History Teaches Another Lesson

Jessica Bourse

“The only thing we have to fear is fear itself.”

When Franklin D. Roosevelt said those memorable words during his 1933 inaugural address, the United States was in the pit of depression; with an unemployment rate of 23.6 percent, and more than 10,000 failed banks, the future of the country looked dismal.

The Great Depression was a dark time in American history – and with our country’s current economic crisis, many Americans can’t help but make comparisons.

Paul Volcker, one of President Obama’s top economic advisers and former chairman of the Federal Reserve, said that the global economy appears to be falling apart more rapidly than that of the 1930s.

And that’s terrifying – but we can’t let fear win.

As a nation, we have stared scarier, and much uglier, things in the face. And we’ve triumphed.

This essay isn’t about the Great Depression – that’s history. However, history has a habit of repeating itself, and it will repeat itself unless our government does something about it.

With the national unemployment rate at 7.6 percent and a debt of $10.8 trillion, it is the very least to say that our present economic situation is less than desirable, especially here in California.

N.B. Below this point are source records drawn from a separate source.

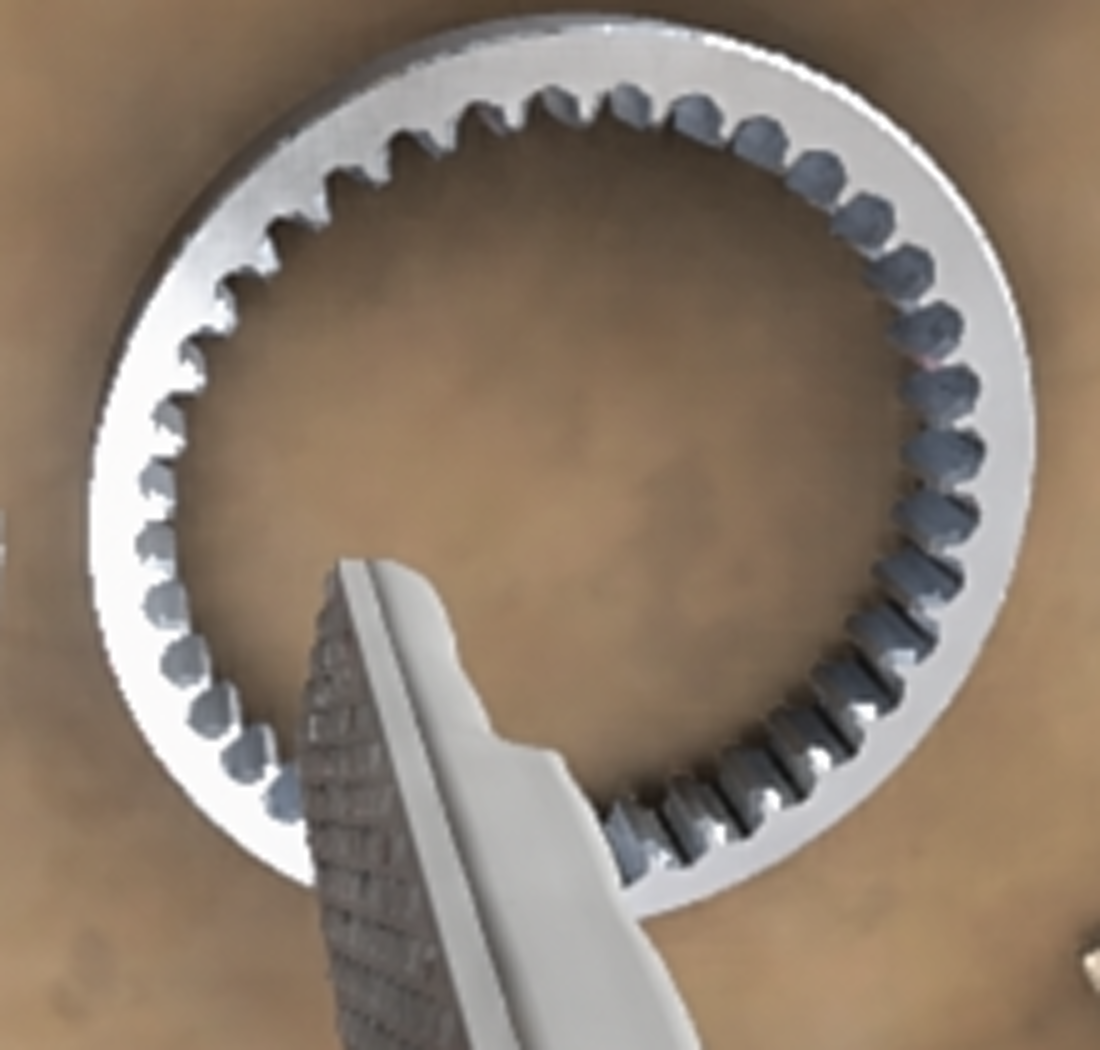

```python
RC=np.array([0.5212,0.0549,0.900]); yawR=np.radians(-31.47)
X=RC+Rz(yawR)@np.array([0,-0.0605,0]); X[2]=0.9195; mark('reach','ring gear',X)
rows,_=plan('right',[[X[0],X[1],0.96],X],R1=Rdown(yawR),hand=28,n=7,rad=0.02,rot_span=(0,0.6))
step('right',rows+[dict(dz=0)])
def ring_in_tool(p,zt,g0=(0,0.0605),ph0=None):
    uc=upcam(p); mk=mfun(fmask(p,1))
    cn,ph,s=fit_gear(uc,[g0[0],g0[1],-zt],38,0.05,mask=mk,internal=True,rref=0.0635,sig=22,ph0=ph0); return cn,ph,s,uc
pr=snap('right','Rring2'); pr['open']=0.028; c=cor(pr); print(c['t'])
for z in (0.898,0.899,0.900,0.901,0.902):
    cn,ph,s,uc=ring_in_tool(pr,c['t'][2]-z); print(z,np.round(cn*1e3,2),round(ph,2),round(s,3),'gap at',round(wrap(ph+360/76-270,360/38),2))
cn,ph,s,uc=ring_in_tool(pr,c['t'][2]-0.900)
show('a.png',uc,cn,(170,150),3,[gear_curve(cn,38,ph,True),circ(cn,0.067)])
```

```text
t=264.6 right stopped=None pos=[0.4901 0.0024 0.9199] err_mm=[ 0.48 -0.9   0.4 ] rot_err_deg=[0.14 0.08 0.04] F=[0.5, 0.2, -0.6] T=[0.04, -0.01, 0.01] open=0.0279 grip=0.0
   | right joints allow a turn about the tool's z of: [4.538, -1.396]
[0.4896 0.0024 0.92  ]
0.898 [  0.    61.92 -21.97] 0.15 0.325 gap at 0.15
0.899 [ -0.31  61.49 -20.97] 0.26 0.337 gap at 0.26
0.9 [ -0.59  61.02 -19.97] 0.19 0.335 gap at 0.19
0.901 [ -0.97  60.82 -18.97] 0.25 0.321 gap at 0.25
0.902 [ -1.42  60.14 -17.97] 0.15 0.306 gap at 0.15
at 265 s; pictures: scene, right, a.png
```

Our once-Golden State is now a hotbed of joblessness, with an unemployment rate of 9.3 percent – significantly higher than the national average.

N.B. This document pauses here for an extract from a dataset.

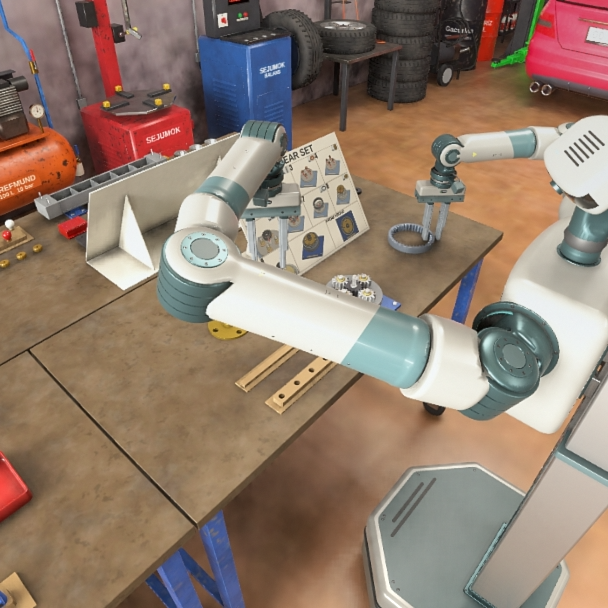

Up until Friday, California didn’t have a budget, and the $42 billion deficit was becoming too heavy for Californians to bear. More than 10,000 state employees had been laid off, and 10,000 more would have been let go if the long-overdue budget hadn’t been signed when it finally was.

While the lack of a budget was detrimental to the education system, the new $130 billion financial plan will cut an estimated $7.4 billion from schools and community colleges, as well as another $3.7 billion the next fiscal year.

This means many schools will resort to cutting programs, classes, faculty and staff, and increasing class sizes and the cost per unit, just to stay afloat.

On Feb. 17, President Obama signed a $787 billion stimulus bill, aimed to dig the country out of recession.

From the $53 billion that will go to education, Glendale Unified School District will receive an estimated $13.5 million, which really isn’t as great as it sounds – due to the $20.4 million state budget cut to the district – it just softens the $7 million blow.

“The college will lose $500,000 to cuts this year, as well as a delayed $5 million payment,” said Ron Nakasone, interim executive vice president of administrative services. “Next year, GCC will be losing $3.7 million.”

While our immediate future looks grim, students should keep their eyes on what lies ahead.

The stimulus bill gave birth to the American Opportunity tax credit, which is set to establish a partially refundable tuition credit of $2,500 per student, which will not only make higher education attainable to an estimated 4 million students, but will make community colleges practically free.

By next year, the Pell Grant scholarship will increase by $500 per eligible student, benefiting an estimated 7 million students.

Not only will the bill create 3.5 million jobs over the next two years, including an estimated 396,000 jobs in California alone, but it will create more work-study opportunities for college students – which will not only help the students financially, but will play out in pumping money back into the market.

President Obama’s administration appears to be hard at work, creating transparency between the country and the Recovery Act’s efforts to end this recession.

Recovery.gov was launched immediately after the president signed the act, allowing citizens to watch their “money at work,” as the Web site states.

We are on the road to recovery, and like President Obama said, “The road to recovery will not be straight and true.” As a nation, we will encounter more obstacles on the path as we strive to become a more perfect union. And in the end, we will triumph and this recession will remain an event in the past.

In the words of FDR, “This great nation will endure as it has endured, will revive and will prosper.”